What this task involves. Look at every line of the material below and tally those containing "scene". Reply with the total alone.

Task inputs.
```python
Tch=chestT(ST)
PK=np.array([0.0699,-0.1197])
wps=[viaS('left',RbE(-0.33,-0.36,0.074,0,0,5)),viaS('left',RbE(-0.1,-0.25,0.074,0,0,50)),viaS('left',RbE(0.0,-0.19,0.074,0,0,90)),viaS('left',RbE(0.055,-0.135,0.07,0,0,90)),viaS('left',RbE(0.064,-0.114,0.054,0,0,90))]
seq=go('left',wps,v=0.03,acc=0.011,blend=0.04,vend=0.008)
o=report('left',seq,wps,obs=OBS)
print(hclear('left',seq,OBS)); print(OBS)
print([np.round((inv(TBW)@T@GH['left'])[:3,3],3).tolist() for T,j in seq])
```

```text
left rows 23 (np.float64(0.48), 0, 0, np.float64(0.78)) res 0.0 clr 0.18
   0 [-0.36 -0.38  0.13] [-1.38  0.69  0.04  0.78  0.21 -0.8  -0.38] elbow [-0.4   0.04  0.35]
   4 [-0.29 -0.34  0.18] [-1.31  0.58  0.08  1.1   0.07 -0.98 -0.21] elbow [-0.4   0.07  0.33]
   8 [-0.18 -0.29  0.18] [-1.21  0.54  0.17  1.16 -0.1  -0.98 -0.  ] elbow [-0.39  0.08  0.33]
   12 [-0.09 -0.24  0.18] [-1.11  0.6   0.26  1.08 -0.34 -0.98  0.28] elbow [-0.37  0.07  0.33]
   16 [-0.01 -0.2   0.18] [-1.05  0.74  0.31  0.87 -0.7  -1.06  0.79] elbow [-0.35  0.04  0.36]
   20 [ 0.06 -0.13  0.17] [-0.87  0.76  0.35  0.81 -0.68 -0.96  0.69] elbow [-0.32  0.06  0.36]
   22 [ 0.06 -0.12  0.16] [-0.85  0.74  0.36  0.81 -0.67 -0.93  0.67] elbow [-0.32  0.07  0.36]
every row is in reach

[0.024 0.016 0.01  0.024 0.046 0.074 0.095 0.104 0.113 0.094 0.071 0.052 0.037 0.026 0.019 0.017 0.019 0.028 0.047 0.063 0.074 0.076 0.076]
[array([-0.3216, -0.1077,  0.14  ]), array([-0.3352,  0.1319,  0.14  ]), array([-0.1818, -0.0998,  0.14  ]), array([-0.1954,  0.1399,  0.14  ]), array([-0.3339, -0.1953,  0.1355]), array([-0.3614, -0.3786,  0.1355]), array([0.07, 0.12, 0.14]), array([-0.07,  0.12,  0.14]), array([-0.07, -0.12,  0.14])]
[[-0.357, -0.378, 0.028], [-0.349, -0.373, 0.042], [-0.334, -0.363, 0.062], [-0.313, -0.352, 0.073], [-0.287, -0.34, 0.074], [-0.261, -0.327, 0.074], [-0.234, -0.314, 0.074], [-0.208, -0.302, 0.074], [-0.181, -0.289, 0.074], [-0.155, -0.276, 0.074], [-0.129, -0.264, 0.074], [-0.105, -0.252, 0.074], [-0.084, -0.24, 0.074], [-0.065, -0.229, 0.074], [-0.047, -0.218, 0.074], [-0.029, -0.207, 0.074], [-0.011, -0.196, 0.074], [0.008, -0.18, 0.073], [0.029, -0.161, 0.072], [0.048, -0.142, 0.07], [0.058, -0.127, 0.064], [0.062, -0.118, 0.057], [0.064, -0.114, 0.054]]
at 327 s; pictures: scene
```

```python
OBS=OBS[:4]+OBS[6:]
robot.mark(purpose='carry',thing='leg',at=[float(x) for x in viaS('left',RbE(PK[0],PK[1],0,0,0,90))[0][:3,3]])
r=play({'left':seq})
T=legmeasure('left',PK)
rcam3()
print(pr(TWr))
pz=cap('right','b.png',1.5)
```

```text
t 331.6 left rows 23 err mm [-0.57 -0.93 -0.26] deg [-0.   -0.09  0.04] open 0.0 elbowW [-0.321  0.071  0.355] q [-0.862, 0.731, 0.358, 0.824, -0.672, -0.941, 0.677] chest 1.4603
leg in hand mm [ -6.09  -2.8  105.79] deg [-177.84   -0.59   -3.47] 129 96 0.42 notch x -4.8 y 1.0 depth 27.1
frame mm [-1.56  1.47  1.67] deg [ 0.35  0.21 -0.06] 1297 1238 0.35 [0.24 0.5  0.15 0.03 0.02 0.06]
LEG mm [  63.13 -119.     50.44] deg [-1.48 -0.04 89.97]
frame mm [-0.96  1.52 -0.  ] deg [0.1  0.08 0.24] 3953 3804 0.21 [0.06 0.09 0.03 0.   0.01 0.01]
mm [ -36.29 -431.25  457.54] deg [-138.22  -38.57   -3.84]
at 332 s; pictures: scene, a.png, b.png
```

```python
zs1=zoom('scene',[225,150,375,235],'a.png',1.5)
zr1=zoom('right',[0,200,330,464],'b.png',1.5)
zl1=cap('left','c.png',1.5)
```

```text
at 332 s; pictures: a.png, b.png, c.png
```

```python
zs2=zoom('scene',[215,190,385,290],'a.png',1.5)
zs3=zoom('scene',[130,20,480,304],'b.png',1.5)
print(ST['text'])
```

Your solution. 5